出品面では、組合の協力が奏功した。組合出品は目標の900台に対して1191台と大きく上回った。佐藤社長は「日頃から記念AAだけでなく平場にも注力しており、そこでも協力をいただいている。心から感謝を申し上げたい」と述べた。

 全体の出品目標は3000台。通常回は2800台を目標としているが、イベントを組む8月と2月は3000台に引き上げている。「昨年を上回りたいというのが一番の目標だった。それを超えることができてほっとしている」と手応えを語り、「数字のプレッシャーをかけるつもりはないが、職員が自らの意識で動いてくれた結果」と成果を現場に帰した。

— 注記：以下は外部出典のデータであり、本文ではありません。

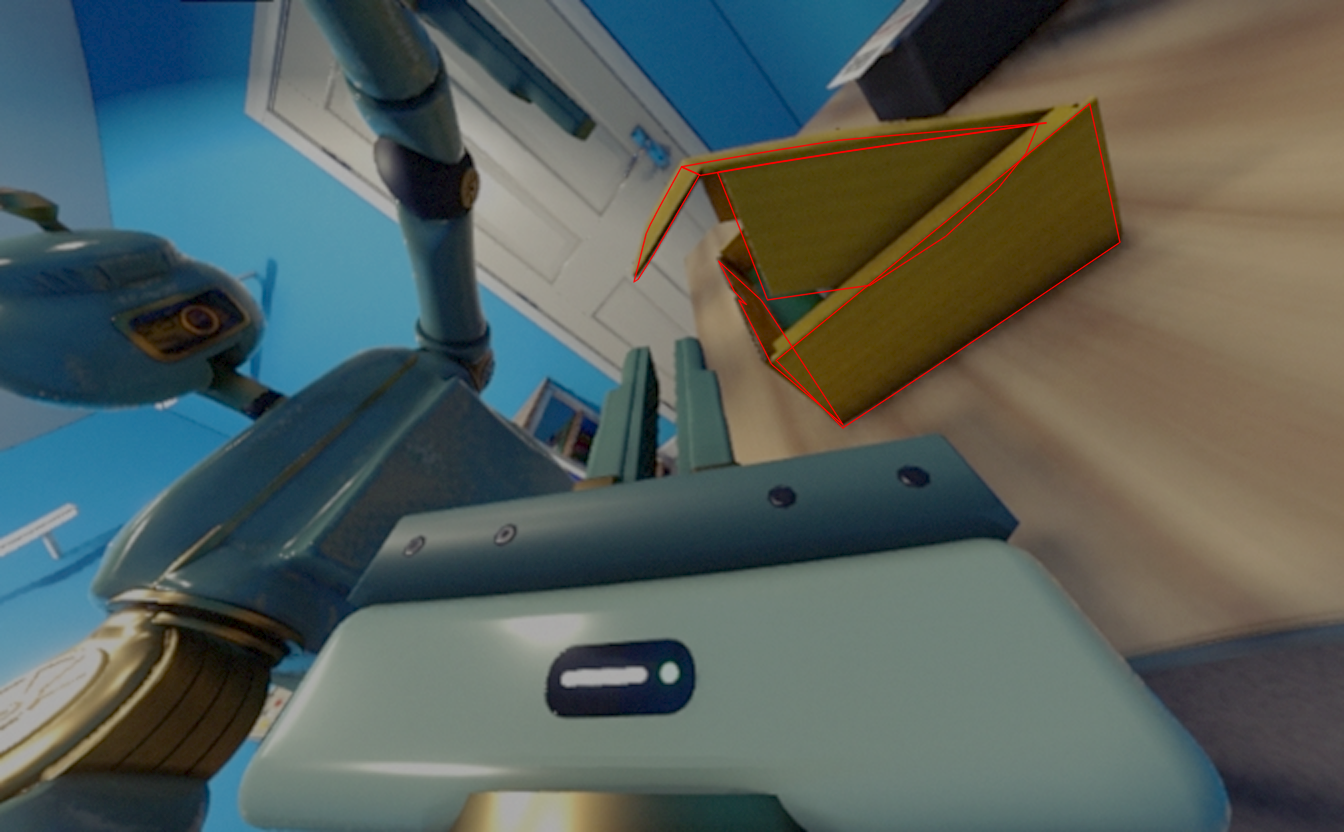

 新規出品は2520台で、7月の実績を上回った。佐藤社長は新規台数について「成約率に大きく影響する」と位置付け、注視すべき指標との認識を示した。

 成約率は66.8%と高水準となった。佐藤社長は「70%がある程度の基準ラインと考えている」とした上で、要因について「出品の状況は変わっていないが、タマが多少なりとも揃ってきた。加えて市場に軽自動車が多く出回っている。この辺りが影響しているのではないか」と分析。7月時点でも成約率の低下傾向がみられたとし、前年はタマ不足を背景に成約率が高水準で推移していた事情にも触れた。

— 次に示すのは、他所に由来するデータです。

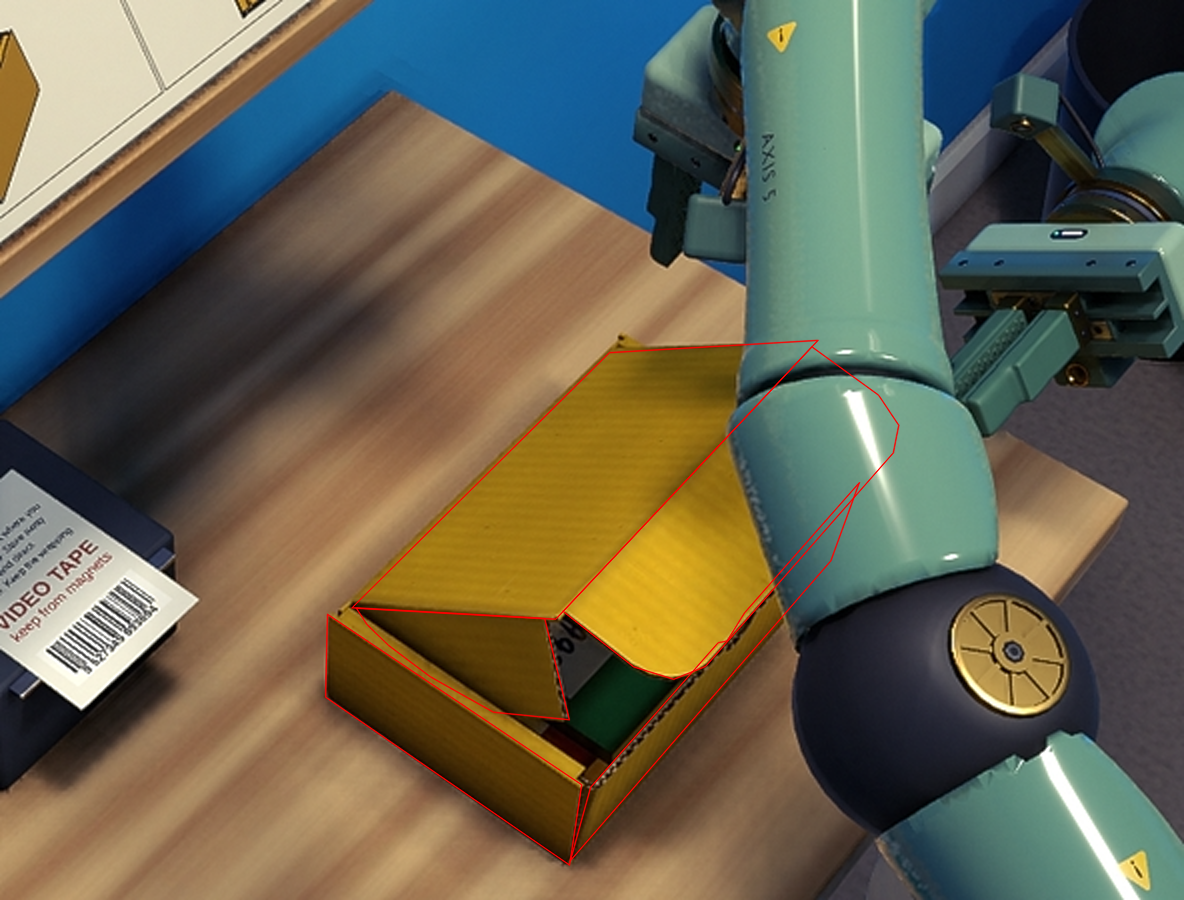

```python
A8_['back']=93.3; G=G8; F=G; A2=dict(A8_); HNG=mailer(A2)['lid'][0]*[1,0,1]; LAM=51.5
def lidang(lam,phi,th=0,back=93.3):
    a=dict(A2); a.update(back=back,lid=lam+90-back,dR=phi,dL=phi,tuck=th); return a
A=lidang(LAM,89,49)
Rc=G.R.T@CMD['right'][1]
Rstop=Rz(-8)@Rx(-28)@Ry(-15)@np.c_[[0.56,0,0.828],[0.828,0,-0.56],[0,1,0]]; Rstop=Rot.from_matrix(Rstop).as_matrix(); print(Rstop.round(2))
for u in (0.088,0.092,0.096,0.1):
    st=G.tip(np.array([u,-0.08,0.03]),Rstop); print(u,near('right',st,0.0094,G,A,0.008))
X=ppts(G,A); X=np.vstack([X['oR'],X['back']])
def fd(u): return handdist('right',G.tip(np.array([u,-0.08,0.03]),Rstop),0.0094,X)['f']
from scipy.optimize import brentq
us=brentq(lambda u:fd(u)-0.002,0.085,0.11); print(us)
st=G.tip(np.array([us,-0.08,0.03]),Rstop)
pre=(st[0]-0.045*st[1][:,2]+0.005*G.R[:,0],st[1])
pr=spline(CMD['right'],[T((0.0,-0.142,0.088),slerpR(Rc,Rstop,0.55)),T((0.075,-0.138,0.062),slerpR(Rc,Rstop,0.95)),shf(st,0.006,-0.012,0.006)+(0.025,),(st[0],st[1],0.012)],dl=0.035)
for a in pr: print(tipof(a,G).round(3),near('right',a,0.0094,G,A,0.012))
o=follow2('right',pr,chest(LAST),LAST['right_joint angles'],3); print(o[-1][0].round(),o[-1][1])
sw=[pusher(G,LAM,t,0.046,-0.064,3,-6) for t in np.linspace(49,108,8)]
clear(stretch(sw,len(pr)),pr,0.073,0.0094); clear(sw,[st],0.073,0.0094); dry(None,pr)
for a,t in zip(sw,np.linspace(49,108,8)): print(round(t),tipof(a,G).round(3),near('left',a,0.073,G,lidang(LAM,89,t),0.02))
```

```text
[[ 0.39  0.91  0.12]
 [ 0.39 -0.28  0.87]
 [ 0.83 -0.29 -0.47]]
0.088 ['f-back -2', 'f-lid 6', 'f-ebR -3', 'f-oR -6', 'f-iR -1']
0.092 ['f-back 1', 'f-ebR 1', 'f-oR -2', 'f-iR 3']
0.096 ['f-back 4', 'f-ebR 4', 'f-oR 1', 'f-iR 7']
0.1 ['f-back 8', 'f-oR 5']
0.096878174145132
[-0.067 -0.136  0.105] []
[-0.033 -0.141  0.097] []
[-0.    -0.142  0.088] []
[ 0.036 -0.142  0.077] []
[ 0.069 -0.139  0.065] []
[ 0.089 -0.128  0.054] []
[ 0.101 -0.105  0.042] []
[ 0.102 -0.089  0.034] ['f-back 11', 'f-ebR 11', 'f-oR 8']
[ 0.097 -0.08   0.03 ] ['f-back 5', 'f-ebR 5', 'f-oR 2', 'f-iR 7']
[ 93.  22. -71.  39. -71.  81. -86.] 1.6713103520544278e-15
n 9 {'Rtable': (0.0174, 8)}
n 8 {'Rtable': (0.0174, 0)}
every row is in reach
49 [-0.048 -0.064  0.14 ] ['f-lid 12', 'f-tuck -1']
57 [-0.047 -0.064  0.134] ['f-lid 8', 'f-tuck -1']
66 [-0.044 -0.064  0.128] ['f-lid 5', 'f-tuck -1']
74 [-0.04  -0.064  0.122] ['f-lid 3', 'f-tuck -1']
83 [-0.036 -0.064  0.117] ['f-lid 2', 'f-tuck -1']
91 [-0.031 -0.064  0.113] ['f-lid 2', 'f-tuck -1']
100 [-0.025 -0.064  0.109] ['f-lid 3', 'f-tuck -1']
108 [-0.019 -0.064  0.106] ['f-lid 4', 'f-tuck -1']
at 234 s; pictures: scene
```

 今回は新たな試みとして、組合限定の「ゼロ円スタートコーナー」を設けた。7月に予備的に実施したコーナーの手応えを踏まえたもので、200台を超える出品が集まった。「平場の落札状況からすると期待に応えられるか不安もあったが、70%に迫る数字が出ていたことから、特設コーナーでも実施してみようと判断した」と経緯を明かした。

 輸出については「想定していたよりは滞っていない」との認識を示した。「大手には影響がないという声もあるが、当社は輸出のお客様も多い」とした上で、「港のある地域の業者の買い上げが多い印象がある」と足元の傾向を語った。

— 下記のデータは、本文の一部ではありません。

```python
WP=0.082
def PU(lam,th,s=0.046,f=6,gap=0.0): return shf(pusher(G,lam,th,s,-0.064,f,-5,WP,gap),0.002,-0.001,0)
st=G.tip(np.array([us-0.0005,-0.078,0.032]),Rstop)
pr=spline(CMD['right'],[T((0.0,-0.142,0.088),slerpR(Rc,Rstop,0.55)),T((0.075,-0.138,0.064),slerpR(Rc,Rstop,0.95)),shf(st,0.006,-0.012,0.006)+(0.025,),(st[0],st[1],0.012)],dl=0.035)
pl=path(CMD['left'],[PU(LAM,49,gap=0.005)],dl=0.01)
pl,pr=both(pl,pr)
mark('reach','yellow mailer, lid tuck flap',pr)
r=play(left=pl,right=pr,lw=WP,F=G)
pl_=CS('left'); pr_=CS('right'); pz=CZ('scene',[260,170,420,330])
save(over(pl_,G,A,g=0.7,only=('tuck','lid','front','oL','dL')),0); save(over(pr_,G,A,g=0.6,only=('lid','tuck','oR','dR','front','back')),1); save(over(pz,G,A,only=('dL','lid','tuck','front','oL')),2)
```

 会場運営面では、構内防犯カメラの全面入れ替えを進めていることを明らかにした。既存カメラの老朽化により、暗所での撮影に難があったためで、「今のカメラは性能が全く違う。それなら全て入れ替えようということになった」と説明。9月中の設置完了を見込む。

 来年に控える50周年に向けては、「懇親会でも多くの方から声をいただいた。締めの年なので、今年とはまた違う企画を考えていきたい」と意欲を示した。一方で「毎年、環境が全く違う。海外では中間選挙、国内も内閣の動向次第で変わってくる部分がある。不透明な要素があり、なかなか想定できない」とも述べ、年明けまでに構想を固めたい考えを示した。